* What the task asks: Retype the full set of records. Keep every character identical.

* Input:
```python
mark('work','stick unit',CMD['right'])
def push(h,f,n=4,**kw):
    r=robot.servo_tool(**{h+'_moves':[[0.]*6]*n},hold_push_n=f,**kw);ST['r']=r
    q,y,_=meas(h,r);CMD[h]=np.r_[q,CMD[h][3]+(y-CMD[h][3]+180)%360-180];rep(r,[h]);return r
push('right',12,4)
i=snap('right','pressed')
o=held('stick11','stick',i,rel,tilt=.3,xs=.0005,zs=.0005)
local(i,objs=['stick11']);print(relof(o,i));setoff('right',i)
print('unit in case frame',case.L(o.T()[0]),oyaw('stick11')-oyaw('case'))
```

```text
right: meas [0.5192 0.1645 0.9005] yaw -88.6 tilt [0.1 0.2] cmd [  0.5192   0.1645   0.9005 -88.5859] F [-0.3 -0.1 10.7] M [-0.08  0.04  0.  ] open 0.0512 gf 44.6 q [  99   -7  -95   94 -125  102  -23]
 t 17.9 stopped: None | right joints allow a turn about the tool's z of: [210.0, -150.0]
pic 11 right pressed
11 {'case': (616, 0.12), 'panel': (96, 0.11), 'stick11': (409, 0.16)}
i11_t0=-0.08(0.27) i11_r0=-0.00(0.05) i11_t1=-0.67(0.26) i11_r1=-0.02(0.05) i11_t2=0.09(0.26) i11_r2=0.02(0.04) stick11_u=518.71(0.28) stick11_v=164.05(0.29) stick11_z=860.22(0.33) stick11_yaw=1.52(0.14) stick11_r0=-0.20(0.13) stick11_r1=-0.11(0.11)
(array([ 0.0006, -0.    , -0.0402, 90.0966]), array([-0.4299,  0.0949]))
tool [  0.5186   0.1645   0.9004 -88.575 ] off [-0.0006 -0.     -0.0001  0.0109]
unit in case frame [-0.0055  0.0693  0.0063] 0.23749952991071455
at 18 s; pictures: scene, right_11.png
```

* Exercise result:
```python
mark('work','stick unit',CMD['right'])
def push(h,f,n=4,**kw):
    r=robot.servo_tool(**{h+'_moves':[[0.]*6]*n},hold_push_n=f,**kw);ST['r']=r
    q,y,_=meas(h,r);CMD[h]=np.r_[q,CMD[h][3]+(y-CMD[h][3]+180)%360-180];rep(r,[h]);return r
push('right',12,4)
i=snap('right','pressed')
o=held('stick11','stick',i,rel,tilt=.3,xs=.0005,zs=.0005)
local(i,objs=['stick11']);print(relof(o,i));setoff('right',i)
print('unit in case frame',case.L(o.T()[0]),oyaw('stick11')-oyaw('case'))
```

```text
right: meas [0.5192 0.1645 0.9005] yaw -88.6 tilt [0.1 0.2] cmd [  0.5192   0.1645   0.9005 -88.5859] F [-0.3 -0.1 10.7] M [-0.08  0.04  0.  ] open 0.0512 gf 44.6 q [  99   -7  -95   94 -125  102  -23]
 t 17.9 stopped: None | right joints allow a turn about the tool's z of: [210.0, -150.0]
pic 11 right pressed
11 {'case': (616, 0.12), 'panel': (96, 0.11), 'stick11': (409, 0.16)}
i11_t0=-0.08(0.27) i11_r0=-0.00(0.05) i11_t1=-0.67(0.26) i11_r1=-0.02(0.05) i11_t2=0.09(0.26) i11_r2=0.02(0.04) stick11_u=518.71(0.28) stick11_v=164.05(0.29) stick11_z=860.22(0.33) stick11_yaw=1.52(0.14) stick11_r0=-0.20(0.13) stick11_r1=-0.11(0.11)
(array([ 0.0006, -0.    , -0.0402, 90.0966]), array([-0.4299,  0.0949]))
tool [  0.5186   0.1645   0.9004 -88.575 ] off [-0.0006 -0.     -0.0001  0.0109]
unit in case frame [-0.0055  0.0693  0.0063] 0.23749952991071455
at 18 s; pictures: scene, right_11.png
```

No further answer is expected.